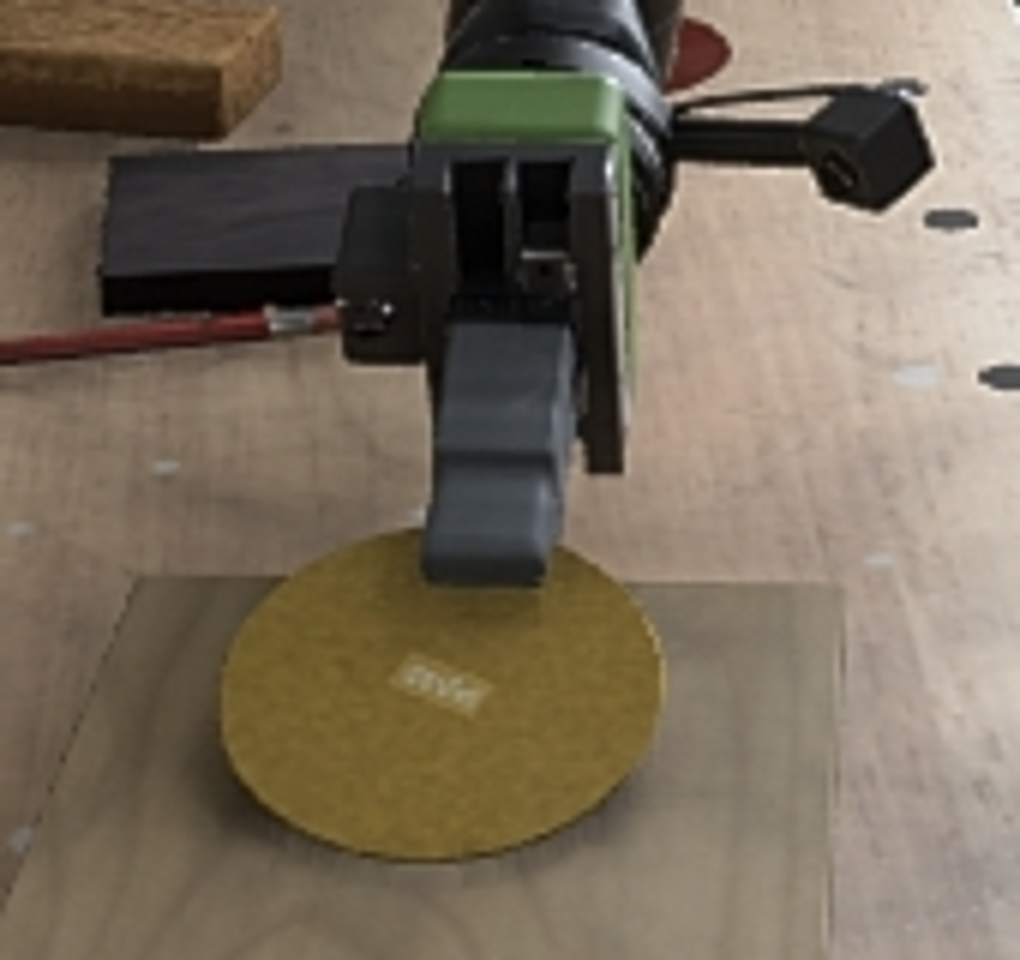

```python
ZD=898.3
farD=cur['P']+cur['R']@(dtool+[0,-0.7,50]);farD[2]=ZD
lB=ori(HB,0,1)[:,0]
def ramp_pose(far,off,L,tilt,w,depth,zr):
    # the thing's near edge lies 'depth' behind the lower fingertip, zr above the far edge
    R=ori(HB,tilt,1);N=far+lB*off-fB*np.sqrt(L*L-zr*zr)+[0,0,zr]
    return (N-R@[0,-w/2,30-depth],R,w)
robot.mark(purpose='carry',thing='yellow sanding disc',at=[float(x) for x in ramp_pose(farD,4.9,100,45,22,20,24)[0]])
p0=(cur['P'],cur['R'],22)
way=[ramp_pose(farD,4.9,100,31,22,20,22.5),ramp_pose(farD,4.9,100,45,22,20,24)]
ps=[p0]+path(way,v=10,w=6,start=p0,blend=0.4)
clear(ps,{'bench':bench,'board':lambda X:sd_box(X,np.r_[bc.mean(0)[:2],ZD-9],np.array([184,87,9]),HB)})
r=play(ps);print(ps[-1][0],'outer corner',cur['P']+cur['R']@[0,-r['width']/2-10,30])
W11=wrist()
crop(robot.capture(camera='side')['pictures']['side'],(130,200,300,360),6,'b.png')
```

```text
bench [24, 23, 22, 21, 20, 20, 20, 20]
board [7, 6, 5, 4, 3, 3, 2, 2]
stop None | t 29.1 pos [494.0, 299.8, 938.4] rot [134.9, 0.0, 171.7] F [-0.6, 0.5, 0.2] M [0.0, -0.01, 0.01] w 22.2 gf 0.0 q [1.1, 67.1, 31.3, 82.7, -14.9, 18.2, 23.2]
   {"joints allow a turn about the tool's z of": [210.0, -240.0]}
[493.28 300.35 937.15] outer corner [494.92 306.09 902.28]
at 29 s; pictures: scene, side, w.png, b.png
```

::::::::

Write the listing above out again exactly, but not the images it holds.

```python
ZD=898.3
farD=cur['P']+cur['R']@(dtool+[0,-0.7,50]);farD[2]=ZD
lB=ori(HB,0,1)[:,0]
def ramp_pose(far,off,L,tilt,w,depth,zr):
    # the thing's near edge lies 'depth' behind the lower fingertip, zr above the far edge
    R=ori(HB,tilt,1);N=far+lB*off-fB*np.sqrt(L*L-zr*zr)+[0,0,zr]
    return (N-R@[0,-w/2,30-depth],R,w)
robot.mark(purpose='carry',thing='yellow sanding disc',at=[float(x) for x in ramp_pose(farD,4.9,100,45,22,20,24)[0]])
p0=(cur['P'],cur['R'],22)
way=[ramp_pose(farD,4.9,100,31,22,20,22.5),ramp_pose(farD,4.9,100,45,22,20,24)]
ps=[p0]+path(way,v=10,w=6,start=p0,blend=0.4)
clear(ps,{'bench':bench,'board':lambda X:sd_box(X,np.r_[bc.mean(0)[:2],ZD-9],np.array([184,87,9]),HB)})
r=play(ps);print(ps[-1][0],'outer corner',cur['P']+cur['R']@[0,-r['width']/2-10,30])
W11=wrist()
crop(robot.capture(camera='side')['pictures']['side'],(130,200,300,360),6,'b.png')
```

```text
bench [24, 23, 22, 21, 20, 20, 20, 20]
board [7, 6, 5, 4, 3, 3, 2, 2]
stop None | t 29.1 pos [494.0, 299.8, 938.4] rot [134.9, 0.0, 171.7] F [-0.6, 0.5, 0.2] M [0.0, -0.01, 0.01] w 22.2 gf 0.0 q [1.1, 67.1, 31.3, 82.7, -14.9, 18.2, 23.2]
   {"joints allow a turn about the tool's z of": [210.0, -240.0]}
[493.28 300.35 937.15] outer corner [494.92 306.09 902.28]
at 29 s; pictures: scene, side, w.png, b.png
```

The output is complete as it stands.